Il popolo Waorani in pericolo
«Confido nella capacità di resilienza dei popoli e nella vostra capacità di reazione davanti ai difficili momenti che vi tocca vivere. Lo avete dimostrato nei diversi assalti della storia, con i vostri contributi, con la vostra visione differenziata delle relazioni umane, con l’ambiente e con l’esperienza della fede».
Con queste parole papa Francesco, il 19 gennaio 2018 a Puerto Maldonado (Perù), si è rivolto ai numerosi partecipanti di diverse etnie originarie dell’Amazzonia, da circa 3.000 anni il loro habitat naturale.
Il piccolo popolo Waorani (appena 2.500 membri), che abita da sempre nel territorio dell’attuale provincia ecuadoriana di Pataza, la più orientale dell’ Ecuador, ha preso sul serio queste parole.
Dal 2012, infatti, da quando il Governo dell’Ecuador ha deciso di vendere 3 milioni di ettari di Amazzonia all’industria petrolifera, con effetti devastanti per l’habitat naturale, la piccola comunità indigena si è mobilizzata in una lotta disperata per la sopravvivenza. Una lotta diseguale, come quella di Davide contro Golia, data l’insignificanza del popolo amazzonico di fronte alla forza di un governo che ha come sua principale entrata, a fronte di un ingente debito estero, proprio i benefici derivanti dal petrolio. Lo Stato ha svolto una consulta, celando dietro un’apparente apertura un vero e proprio inganno: evidenziando, cioè, le utilità economiche del petrolio e occultando i gravissimi danni ambientali.

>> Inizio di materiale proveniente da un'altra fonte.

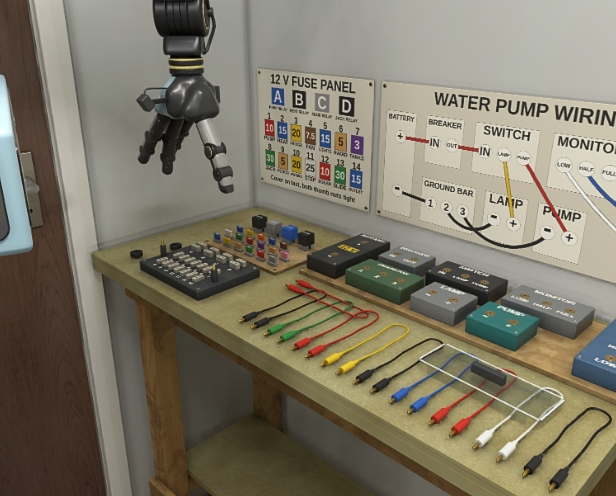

I Waorani, per tutta risposta, hanno deciso di costruire una “mappa” delle specie viventi, animali e vegetali, del territorio, per documentare e raccontare la multiforme vita presente: numerose specie di alberi e arbusti, di uccelli (l’aquila arpia è un loro simbolo, per la sua abilità nella caccia), di mammiferi (tra cui il giaguaro), serpenti, pesci, rane e rospi, lagune, pantani… una vera e propria “mappa viva”, che racconta il forte legame del popolo Waorani con la natura.
Una descrizione dettagliata che ha comportato tre anni di lavoro, dal 2015 al 2018, portato avanti da tutti i membri della comunità: bambini, giovani e anziani, consapevoli della difficoltà di fermare qualcosa di molto più grosso di loro. Per questo, oltre a manifestare nelle strade di Puyo (capitale della Provincia), si sono fatti aiutare anche da avvocati e professionisti per presentare in tribunale le prove della falsità della consultazione, per non aver rispettato i loro diritti e per avere taciuto sugli effetti distruttivi per l’habitat e per la loro stessa sopravvivenza.
Se non fossimo a conoscenza di come vanno a finire in genere questi processi, si potrebbe gioire per la storica sentenza del tribunale, che a fine aprile scorso si è espresso in favore dei Waoriani. Dopo i primi gemiti di vittoria, tuttavia, il Governo dell’Ecuador si sta preparando proprio in questi giorni (il 7 luglio) a fare appello contro la sentenza. Alcune Ong ambientaliste si stanno adoperando, in una corsa contro il tempo, per difendere il diritto di sussistenza della piccola comunità e per salvaguardare un territorio così vitale per tutto il pianeta.
Intanto la Chiesa cattolica si prepara al primo Sinodo Panamazzonico che si terrà nel prossimo mese di ottobre, per porre al centro dell’attenzione mondiale questo prezioso territorio e per entrare in dialogo con i popoli millenari che lo abitano, forse i più deboli del pianeta.
Quello storico 19 gennaio 2018 a Puerto Maldonado (Perù), papa Francesco, davanti a migliaia di “scartati” che l’ascoltavano, si è rivolto commosso all’Eterno: «Che Tu sia lodato, Signore, per quest’opera meravigliosa dei popoli amazzonici e per tutta la biodiversità che queste terre racchiudono». Evidentemente, c’è un altro modo di guardare il Creato e chi lo abita.
C’è, dunque, da aspettarsi molto dal prossimo Sinodo. È in gioco il futuro stesso dell’umanità.